You're reading: Krychevsky art collection returns to Ukraine from Venezuela

Or, to be more precise, the work of the multi-talented artist and academic who left the Soviet Union for France and then Venezuela, who made a new life for himself and his family in Caracas and who died there at the age of 81 in 1952, is being returned to Ukraine.

as and who died there at the age of 81 in 1952, is being returned to Ukraine.

“We are confident that now these works, which have been a treasure for us, will at last be studied by experts who understand how these can help strengthen the identity of the Ukrainian people and help construct a bridge between the past and the future,” Krychevsky’s granddaughter Oksana Linde de Ochoa read in halting Ukrainian at a presentation at Ukraine House on May 12. The ceremony marked the return of the collection to Kyiv.

The collection is comprised of some 300 Krychevsky pieces from the family archive, including oil paintings and watercolors, sketch-designs for such buildings as the City Council in Poltava and the Shevchenko Memorial Museum in Kaniv as well as graphics, patterns and drawings. Many examples graced the walls and display cases of Ukraine House, showing soft, romantic landscapes of Crimea painted by the artist in the 1920s, and river scenes of the Dnipro from the 1930s and ‘40s, rendered in pastel blues, greens and pinks.

A dream come true

In making her first trip to Ukraine, Linde de Ochoa was fulfilling the wish of her mother, Halyna Krychevska Linde, who was Krychevsky’s daughter, an artist herself, and a woman who dreamt of returning her father’s works to his native Ukraine.

Following the one-day exhibition in Kyiv, attended by such cultural and political luminaries as Culture Fund director Borys Olynik and Deputy Prime Minister Dmytro Tabachnyk, Linde de Ochoa went on to co-host presentations in Poltava and Kharkiv – cities also connected with Krychevsky.

“I’m looking forward to visiting all the places in Kyiv where my grandfather lived and worked,” she said. “Then I want to go to Crimea, because looking at his paintings, I know I would like that place, too.”

‘From Caracas to Ukraine’

Both Linde de Ochoa’s trip and the return of the Krychevsky collection was made possible through the patronage of several parties, including Michael Bleyzer, an American citizen originally from Kharkiv and president and CEO of SigmaBleyzer financial management, and his wife Natasha. After meeting in the United States in the winter of 2001, the three helped initiate plans to bring the collection to Ukraine. And once everything was finalized earlier this month, the Ukrainian Embassy in Washington also hosted an exhibition called “From Caracas to Ukraine” before the party and the collection made the trip to Ukraine.

“I feel wonderful,” Bleyzer said following the May 12 presentation. “I think it’s an incredible accomplishment and I hope it’s the start of something bigger than this event; the beginning of the return of Ukrainian history and Ukrainian culture to Ukraine – all those things without which this country has no future.”

How the Krychevsky collection will be divided up among the museums of central and northeastern Ukraine remains to be seen, however. The family has requested that the collection be distributed among institutions in the cities and towns in which he worked, and a Culture Ministry commission is currently studying the problem. An unofficial plan would see the collection of 298 pieces quite evenly divided among the Kharkiv Art Museum, the Shevchenko National Reserve in Kaniv, the State Museum of Books and Book Publishing of Ukraine, the State Museum of Theater, Music and Cinematic Arts of Ukraine, the National Art Museum of Ukraine, the Poltava Local Lore Museum (the former City Council), the Museum of Cultural Heritage in Kyiv and the Art Museum in Lebedina.

Mission accomplished

Bleyzer stressed that it’s an accomplishment that there’s even a Krychevsky collection to return to Ukraine at all. He referred to the artist having lost most of his collection first in a house fire in Kyiv toward the end of World War I and then later having much of it confiscated by the Soviet authorities and customs officials when the family left Ukraine in 1943.
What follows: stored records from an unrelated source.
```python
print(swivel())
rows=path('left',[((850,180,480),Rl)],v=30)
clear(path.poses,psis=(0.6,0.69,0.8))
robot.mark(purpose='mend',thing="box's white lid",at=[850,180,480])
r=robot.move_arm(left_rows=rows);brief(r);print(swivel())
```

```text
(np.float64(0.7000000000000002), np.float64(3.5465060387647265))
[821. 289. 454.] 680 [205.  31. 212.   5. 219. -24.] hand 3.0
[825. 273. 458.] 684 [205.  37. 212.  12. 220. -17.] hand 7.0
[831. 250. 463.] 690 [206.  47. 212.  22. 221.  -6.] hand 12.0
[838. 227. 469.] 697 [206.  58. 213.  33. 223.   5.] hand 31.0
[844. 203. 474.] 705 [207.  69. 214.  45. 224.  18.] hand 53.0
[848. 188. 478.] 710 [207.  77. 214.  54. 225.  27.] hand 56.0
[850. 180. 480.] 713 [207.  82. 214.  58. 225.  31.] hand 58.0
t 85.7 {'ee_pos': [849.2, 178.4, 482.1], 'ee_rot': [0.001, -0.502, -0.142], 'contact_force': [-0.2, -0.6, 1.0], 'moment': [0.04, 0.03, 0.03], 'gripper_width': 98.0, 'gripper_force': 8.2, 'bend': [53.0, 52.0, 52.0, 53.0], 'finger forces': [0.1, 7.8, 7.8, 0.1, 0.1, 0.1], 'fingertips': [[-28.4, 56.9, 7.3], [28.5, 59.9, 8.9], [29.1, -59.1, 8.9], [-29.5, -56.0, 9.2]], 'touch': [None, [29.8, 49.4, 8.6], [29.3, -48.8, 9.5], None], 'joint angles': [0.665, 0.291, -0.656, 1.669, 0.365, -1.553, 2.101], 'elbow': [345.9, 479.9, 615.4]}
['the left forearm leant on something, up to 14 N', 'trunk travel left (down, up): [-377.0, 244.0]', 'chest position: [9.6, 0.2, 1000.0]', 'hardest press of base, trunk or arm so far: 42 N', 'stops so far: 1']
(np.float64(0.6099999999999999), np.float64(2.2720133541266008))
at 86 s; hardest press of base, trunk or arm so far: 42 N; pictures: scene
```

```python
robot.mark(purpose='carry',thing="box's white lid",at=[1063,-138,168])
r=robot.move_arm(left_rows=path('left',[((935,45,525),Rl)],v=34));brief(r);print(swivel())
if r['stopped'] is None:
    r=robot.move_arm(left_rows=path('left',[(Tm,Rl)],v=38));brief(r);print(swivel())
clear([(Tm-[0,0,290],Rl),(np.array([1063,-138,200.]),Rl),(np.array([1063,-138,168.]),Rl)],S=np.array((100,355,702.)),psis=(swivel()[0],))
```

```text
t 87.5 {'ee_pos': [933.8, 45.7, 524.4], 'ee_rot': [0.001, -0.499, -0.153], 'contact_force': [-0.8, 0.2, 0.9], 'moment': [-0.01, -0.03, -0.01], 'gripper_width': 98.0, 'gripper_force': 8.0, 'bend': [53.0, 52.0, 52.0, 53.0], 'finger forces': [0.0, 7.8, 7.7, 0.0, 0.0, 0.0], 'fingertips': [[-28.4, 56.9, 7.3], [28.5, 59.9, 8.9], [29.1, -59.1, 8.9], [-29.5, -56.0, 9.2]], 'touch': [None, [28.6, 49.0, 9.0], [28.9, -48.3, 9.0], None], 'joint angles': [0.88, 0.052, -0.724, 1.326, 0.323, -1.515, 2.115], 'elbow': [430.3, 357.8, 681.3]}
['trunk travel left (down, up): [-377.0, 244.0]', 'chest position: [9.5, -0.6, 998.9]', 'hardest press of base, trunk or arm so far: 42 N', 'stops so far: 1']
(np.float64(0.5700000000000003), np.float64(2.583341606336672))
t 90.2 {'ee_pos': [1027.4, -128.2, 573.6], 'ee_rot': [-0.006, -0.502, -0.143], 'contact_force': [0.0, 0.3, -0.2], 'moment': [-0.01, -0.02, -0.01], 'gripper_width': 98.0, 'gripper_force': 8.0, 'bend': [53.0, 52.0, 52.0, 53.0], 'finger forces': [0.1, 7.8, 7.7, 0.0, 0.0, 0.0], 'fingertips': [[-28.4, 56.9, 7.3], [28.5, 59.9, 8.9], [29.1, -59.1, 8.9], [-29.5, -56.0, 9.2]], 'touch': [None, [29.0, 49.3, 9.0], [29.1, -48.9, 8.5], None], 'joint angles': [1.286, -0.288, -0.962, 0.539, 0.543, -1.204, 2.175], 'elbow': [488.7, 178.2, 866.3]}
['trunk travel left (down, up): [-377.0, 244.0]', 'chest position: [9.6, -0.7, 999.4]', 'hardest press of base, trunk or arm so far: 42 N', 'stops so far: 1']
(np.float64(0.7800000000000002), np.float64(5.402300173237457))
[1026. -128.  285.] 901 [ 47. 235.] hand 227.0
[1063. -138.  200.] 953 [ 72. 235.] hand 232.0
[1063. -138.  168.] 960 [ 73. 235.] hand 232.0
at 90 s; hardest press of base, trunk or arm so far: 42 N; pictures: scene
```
The artist had to recreate it and expand on it each time.

“And so Krychevsky started again in Paris and he started again in Caracas,” Bleyzer said. “A lot of the artwork you see is Ukrainian but was portrayed in Venezuela, and so for many specialists this is an incredible event because his collection is a blend of South American culture and South American art with Ukrainian memories; an incredible phenomenon.”

The experts agree.

“Critics already value Krychevsky’s work highly,” said Anatoly Melnyk, director of the National Art Museum of Ukraine. “It’s really very good and very important for Ukraine that Ukrainian art be in our country.”

As for now, Melnyk just has to wait and see what part of the collection NAMU will receive, and enjoy.